I’ve seen a lot of Nets games on a very large TV and can’t remember something so obvious happening “too many times,” but who am I to argue with “almost every scout?”

Williams doesn’t exactly exude rah-rah-osity, but it’s not as if Chris Paul is the cheeriest sort either. What this appears to be coming down to, again, is more boring issues. As Beck noted in his gamer, the Nets aren’t quick and trusting with their ball movement. And the defense, too often, looks like some of the NBA’s worst. Also – there are a lot of good teams out there that Brooklyn keeps losing to.

Again, this is yawn-worthy stuff that doesn’t rank all that highly in terms of soap opera clickability. The same issues that we anticipated dogging Brooklyn last July when they put this squad together are still there. The team has to be lights out on offense in order to make up for its middling defense.

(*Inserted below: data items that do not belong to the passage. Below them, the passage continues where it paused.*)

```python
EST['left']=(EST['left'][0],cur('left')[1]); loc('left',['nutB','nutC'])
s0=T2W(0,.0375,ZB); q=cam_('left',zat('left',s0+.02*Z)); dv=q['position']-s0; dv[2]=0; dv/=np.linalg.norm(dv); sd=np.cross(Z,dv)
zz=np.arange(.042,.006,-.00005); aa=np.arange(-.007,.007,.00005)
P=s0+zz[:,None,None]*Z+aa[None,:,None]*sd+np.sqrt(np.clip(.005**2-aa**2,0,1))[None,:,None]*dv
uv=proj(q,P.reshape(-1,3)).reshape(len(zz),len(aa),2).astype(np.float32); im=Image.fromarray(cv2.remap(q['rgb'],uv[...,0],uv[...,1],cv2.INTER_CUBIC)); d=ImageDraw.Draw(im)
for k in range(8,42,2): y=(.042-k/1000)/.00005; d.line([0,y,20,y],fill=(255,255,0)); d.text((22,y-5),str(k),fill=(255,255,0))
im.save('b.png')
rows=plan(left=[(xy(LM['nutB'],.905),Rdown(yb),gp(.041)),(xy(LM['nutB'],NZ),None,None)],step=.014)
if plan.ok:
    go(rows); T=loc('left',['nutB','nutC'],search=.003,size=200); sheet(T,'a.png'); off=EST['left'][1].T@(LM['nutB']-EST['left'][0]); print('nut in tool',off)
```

And when the defense fails to jump to the middle? It’s a horror show, and Tiago Splitter and Tony Parker can screen and roll their way into a 60-point Spurs second half.

Brooklyn was scorched time and time again on Sunday in the screen and roll, as both Brook Lopez and Williams were caught out of position (often needlessly overplaying in an attempt to play hard instead of playing smart, at least in Lopez’s case), as San Antonio carved them up.

The Nets are 17th overall defensively, and that’s right around where a lot of us had them entering the year. It’s that ninth ranking offensively that is doing the most damage. This lineup isn’t going to improve significantly on the defensive end. For them to boast three max level players in Williams, Lopez and Joe Johnson and still continually struggle for good looks? For things to appear this stagnant, more than halfway into the season and nearly two months after Lopez’s return to action? It’s not acceptable.

Deron Williams, who hasn’t been the same since undergoing right wrist surgery in April of 2011, needs to play better. He’s never going to lock a Tony Parker up, but 16.7 points and 7.6 assists per game on 41 percent shooting, with below-average three-point work, is not going to cut it. This is the sort of production that has GMs and scouts looking at your eye-roll work.

And the trade rumors? Atlanta GM Danny Ferry is the man who came into Georgia and almost immediately dumped his team’s most famous player for assets and cap flexibility. He’s not going to deal Josh Smith in the midst of a playoff run for a guy in Kris Humphries that is having a terrible year, doesn’t play defense, and doesn’t provide spacing.

Unless he’s feeling pressure from team ownership to waste all of his 2013 cap space on Humphries, who makes $12 million next year, Ferry isn’t going to perform and about face just to save face in case Smith leaves as a free agent this summer. Unless he’s gone completely mad, or he’s being overruled … or the Nets just wanted to drive Humphries’ worth up through the media.

Things won’t be getting any easier. Seven of the team’s next nine games come against playoff teams, and the group is already a game and a half in back of the Chicago Bulls for the fourth seed (and home court advantage in the first round of the playoffs) in the East, and Chicago hasn’t fielded its best player all year.

The Nets franchise has spent nearly four years under current ownership preparing to field a team of stars with a massive payroll while playing in Brooklyn. GM Billy King could make a move, and there’s always the chance that P.J. Carlesimo will be shuffled out this summer for the team’s latest savior at head coach.

For now, though, the answer has to come from within. The team has to start shooting straight, in order to make up for the fact that sometimes that defense will lead you straight to the front of the rim.